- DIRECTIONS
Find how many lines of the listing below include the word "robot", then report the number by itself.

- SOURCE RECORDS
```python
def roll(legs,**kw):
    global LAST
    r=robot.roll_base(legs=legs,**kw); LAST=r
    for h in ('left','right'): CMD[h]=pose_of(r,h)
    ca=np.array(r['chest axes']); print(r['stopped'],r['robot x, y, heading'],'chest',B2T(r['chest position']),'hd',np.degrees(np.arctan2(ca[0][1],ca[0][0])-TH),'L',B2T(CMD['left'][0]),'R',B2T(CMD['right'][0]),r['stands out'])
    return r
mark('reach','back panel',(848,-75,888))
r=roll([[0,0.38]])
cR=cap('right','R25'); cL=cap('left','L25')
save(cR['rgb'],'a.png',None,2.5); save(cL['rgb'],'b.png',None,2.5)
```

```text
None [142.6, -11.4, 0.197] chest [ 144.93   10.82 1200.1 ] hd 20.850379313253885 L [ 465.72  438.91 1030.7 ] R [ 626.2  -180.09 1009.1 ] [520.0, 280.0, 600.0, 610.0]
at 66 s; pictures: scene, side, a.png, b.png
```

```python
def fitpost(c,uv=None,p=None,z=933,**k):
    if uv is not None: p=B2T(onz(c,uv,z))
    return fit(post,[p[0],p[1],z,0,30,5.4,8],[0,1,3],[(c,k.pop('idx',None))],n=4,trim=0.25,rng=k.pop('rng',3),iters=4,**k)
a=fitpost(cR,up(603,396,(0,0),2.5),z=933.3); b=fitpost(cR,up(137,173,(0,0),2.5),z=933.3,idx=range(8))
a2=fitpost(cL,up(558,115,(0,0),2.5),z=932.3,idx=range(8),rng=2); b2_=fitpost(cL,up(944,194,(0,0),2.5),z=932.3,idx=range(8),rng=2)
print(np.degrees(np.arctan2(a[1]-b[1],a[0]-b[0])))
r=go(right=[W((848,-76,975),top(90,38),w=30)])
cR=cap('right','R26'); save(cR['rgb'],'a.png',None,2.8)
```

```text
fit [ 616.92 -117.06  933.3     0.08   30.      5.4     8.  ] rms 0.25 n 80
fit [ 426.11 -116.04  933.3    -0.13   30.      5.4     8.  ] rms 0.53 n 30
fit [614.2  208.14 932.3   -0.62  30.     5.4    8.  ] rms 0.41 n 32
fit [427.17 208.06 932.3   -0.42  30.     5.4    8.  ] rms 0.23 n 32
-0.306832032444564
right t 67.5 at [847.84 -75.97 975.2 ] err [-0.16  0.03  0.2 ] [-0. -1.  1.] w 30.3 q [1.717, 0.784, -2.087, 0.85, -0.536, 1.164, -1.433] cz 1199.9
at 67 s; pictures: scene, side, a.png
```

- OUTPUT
2